Я пытаюсь передать, каким казался футбол сороко­вых годов с динамовского «востока». У меня нет ни желания, ни причин выставить его в противовес фут­болу нынешнему. Тем более мне было бы некорректно этим заняться, что свою, если угодно сознательную, жизнь в футболе, репортером, я начал позже. Для меня старинный футбол — прошлое, цветные картинки, обра­зы, впечатления, которые я берегу в памяти. И, пожа­луй, верно будет сказать, что берегу поодаль, отдельно от того футбола, о котором позже стал писать.

Прежде чем обозначить начало репортерства, по­пробую порассуждать о том, чем был для нас футбол в те годы. Картинки картинками, а ведь что-то заде­вало и душу.

В годы Великой Отечественной один из нашей ком­пании оказался «белобилетником», по болезни освобо­жденным от призыва, а остальные были солдатами. Трое с войны не вернулись. Мы от отцов и матерей своих не как лозунг и клятву, без всякой патетики, просто как принятый в семьях образ жизни, заим­ствовали потребность участвовать во всем, чем жили все вокруг, согласно выражению Маяковского, кото­рым мы безоглядно увлекались, «каплей лились с мас­сами». Бедный житейский быт нас не угнетал, скорее, наоборот, помогал легко переключаться на духовные сферы.

Мы были заядлыми пионерами, не снимали галсту­ка ни в гостях, ни в театре. Восхищались челюскинской эпопеей, полетами Чкалова и Громова, испытывали боль за Леваневского и стратонавтов, сострадали ис­панским республиканцам, увлекались репортажами Михаила Кольцова.

В институтские годы ставили и играли «Город на заре» Арбузова и «Дачники» Горького; выпускали ру­кописный журнал, сдавали нормы на значок «Вороши­ловский стрелок»; посещали сборища в редакции «Огонька» на Петровском бульваре у Ефима Зозули, где еще не начавшие печататься поэты и прозаики читали свои сочинения, где нас, вечно голодных, уго­щали шикарными бутербродами. Чтение продолжа­лось и на бульваре, а если летом, так до рассвета.

Горячая песня бродяжит в крови,Горячими зорями мир перевит.Кто вышвырнет двери, кто в ветер поверит,Кто землю тугими шагами измерит,Кому не сидится под крышей — вперед!Срываются птицы в большой перелет.
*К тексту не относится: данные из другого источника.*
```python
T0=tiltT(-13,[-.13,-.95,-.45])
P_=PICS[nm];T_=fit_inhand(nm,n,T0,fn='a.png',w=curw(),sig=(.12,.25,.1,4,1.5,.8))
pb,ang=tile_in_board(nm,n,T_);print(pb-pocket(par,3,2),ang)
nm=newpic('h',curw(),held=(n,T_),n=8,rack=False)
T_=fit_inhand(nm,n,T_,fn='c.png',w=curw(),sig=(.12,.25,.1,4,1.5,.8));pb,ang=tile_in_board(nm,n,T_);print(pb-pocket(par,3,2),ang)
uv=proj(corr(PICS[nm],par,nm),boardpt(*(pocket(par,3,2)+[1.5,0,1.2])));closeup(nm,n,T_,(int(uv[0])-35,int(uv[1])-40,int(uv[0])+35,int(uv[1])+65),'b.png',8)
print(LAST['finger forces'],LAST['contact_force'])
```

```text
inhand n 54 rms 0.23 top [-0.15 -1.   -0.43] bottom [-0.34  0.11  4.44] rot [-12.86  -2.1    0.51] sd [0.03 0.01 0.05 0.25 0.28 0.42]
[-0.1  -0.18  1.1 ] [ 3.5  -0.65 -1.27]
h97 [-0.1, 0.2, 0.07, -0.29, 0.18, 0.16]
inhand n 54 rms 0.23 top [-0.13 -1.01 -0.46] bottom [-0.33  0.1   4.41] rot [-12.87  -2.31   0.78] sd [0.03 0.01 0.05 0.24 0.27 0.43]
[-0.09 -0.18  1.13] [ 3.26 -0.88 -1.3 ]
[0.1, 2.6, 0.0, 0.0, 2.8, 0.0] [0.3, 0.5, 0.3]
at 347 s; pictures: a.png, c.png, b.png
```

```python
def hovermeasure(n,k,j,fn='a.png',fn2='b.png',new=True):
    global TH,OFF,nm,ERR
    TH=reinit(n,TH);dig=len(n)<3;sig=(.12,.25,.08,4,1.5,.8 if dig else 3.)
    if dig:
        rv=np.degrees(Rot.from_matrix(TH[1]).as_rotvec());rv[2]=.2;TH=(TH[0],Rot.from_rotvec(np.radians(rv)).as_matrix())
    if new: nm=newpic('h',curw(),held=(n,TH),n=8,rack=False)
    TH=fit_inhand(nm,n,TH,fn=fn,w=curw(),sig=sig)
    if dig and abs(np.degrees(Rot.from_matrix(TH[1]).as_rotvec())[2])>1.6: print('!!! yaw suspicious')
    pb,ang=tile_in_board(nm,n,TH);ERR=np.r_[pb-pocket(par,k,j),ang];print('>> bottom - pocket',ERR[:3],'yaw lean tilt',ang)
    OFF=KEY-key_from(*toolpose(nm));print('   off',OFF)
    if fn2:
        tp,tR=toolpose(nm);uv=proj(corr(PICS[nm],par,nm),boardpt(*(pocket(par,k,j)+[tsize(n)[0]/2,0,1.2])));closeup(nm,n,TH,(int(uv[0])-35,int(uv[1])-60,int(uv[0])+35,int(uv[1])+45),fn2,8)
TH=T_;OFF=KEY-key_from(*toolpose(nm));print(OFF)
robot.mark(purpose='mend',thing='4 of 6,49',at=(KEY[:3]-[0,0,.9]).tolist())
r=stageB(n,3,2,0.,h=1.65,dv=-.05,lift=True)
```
Это—голос Бориса Смоленского, двадцатилетним погибшего в ноябре сорок первого. Его голос долго был со мной, только голос. А потом случайно набрел на крохотную книжечку его стихов, изданную крохот­ным тиражом спустя 35 лет после гибели. Теперь у ме­ня есть и eгo слова. Помню голос Севы Багрицкого, сына Эдуарда Багрицкого, тоже погибшего.

А нас испытывали арестом моего отца и отца Вик­тора Берковича. И, наверное, потому, что наша жизнь, дневная, та, что на виду, уж слишком противоречила другой жизни, скрытой от глаз, ночной, глухой, непо­нятной, мы даже в своей надежной компании обсужде­ний не затевали, все, что мы могли, — это жить как ни в чем не бывало, хотя бы с виду.